RIGHTEOUS HARMONY FISTS

I've had such a bloody hard time trying to figure out something that somebody personally taught me that conforms to all the requirements of this assignment that I've started writing this paper not twice, not three times, but four times. Four chuffing times! I can think of lots of things I know how to do, such as how to stress out over writing assignments and give myself ulcers, but of course, I taught myself that. My sister taught me how to be a cynic and ensured I'd never be gullible because of all the horrid things she did to me when we were small, and while that fit the "glad to know," "stays with you," "continues to enrich your life," stuff, I had to disqualify it since it wasn't "pleasant," and I didn't "really enjoy" learning it. I'm not saying I have too many ethics to lie and say it was, it's just that I'm a really aweful liar and wouldn't be able to pull it off.

All of this being what it is, I've decided to write about how my mum taught both me and my sister an important lesson about writing plays, books, stories, and other things of this kind. This lesson, which I really enjoyed learning, am glad I know, has stayed with me, continues to enrich my life, happened long ago or recently, was pleasant, and which I remember fondly, entailed the following: Plays, books, stories, and other things of this kind should have plots. And we were like DUDE! That's heavy! That's out there, man! A PLOT? Who even ever thought of something like that? That's like... whoa! And we really meant it, too!

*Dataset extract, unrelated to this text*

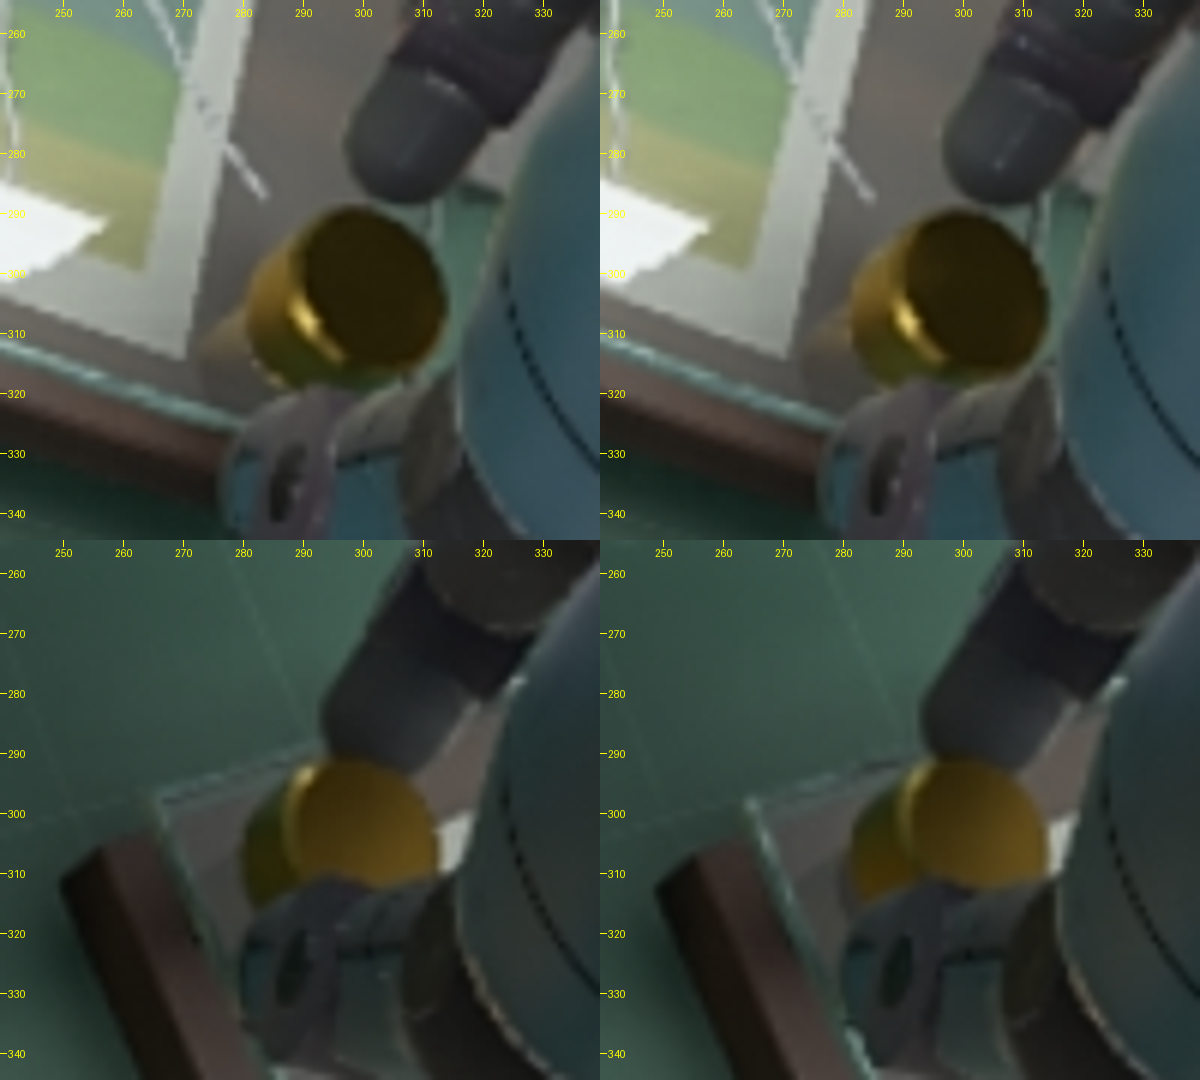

Anyway, at the time of this important lesson which I really enjoyed learning, etc., I was five years old and my mother was 29 (she's 25 now). Mother was steadfast and cool-headed (she didn't even break a sweat when, only a year prior, I passed over a hand-written sinister note reading "IM HUNGY MAKE SUPER IN 10 SECUNDS R ELS" while she was on the phone and it was really time to make supper, NOT talk on the phone) as well as gentle, patient (very patient), and encouraging.

It was she who fostered our love of the performing arts as she watched every production that I and the 7-year-old blighted older sister Angela put on-we're talking even the metric tonnes of these productions that occurred before we had acquired the knowledge that productions of this kind ought to have storylines. These were staged with the help of a blanket across the doorway and all of our dolls and stuffed animals. Mum was a wonderful director and offered constructive criticism whenever it would be helpful. At the time when she bestowed upon us this particular gem of knowledge, which, as I have mentioned, is something I am glad to know and that has stayed with me while continuing to enrich my life, Angela and I had just gone into Scene 2: Christine's Shower. Christine was a doll with curly blonde hair who was a "My Beautiful Girl" or something like that. She was my favourite! Anyway... I guess Scene 2 was the controversial one or something, since, as one might divine from the title, it was a nude scene. I don't know if mum was waiting for Christine singing off-key and dancing spastically in her birthday suit (note: dolls don't really move or sing on their own, we were actually moving her ourselves and doing a voice) to tie into the events from Scene 1, of which I can remember nothing except that one of the major characters in it was a pink sheep I had named Pinky whom my dad always called Blacky, or if she had been waiting to tell us this for some time. All things being as they may-she finally came out with it and gently explained about how usually things claiming to be stories have a plot.

As I've alluded, Angela and I were COMPLETELY blown away and had a hard time understanding exactly what a... "plot" was, and how to incorporate it into the madcap zany antics we enjoyed so immensely. Mum was a patient and long-suffering teacher, and all of her efforts paid off when we came out with our next work-"The Swedish Coin," a rather complex and elaborate stage musical in which all of our stuffed animals stole the show's namesake from one another until finally the happily married rabbit couple, Bunny and Rebekah, got their rabbity paws on it and came to some kind of noble conclusion. When I teach elementary students, I will be noble, just as those two paragons of lagomorphism were noble, and no injustice will be allowed to encroach upon that island of elementary tranquillity; nay, not while I am there to defend it!

Fish yo shinwa ni nare. Shounen yo Fish ni nare.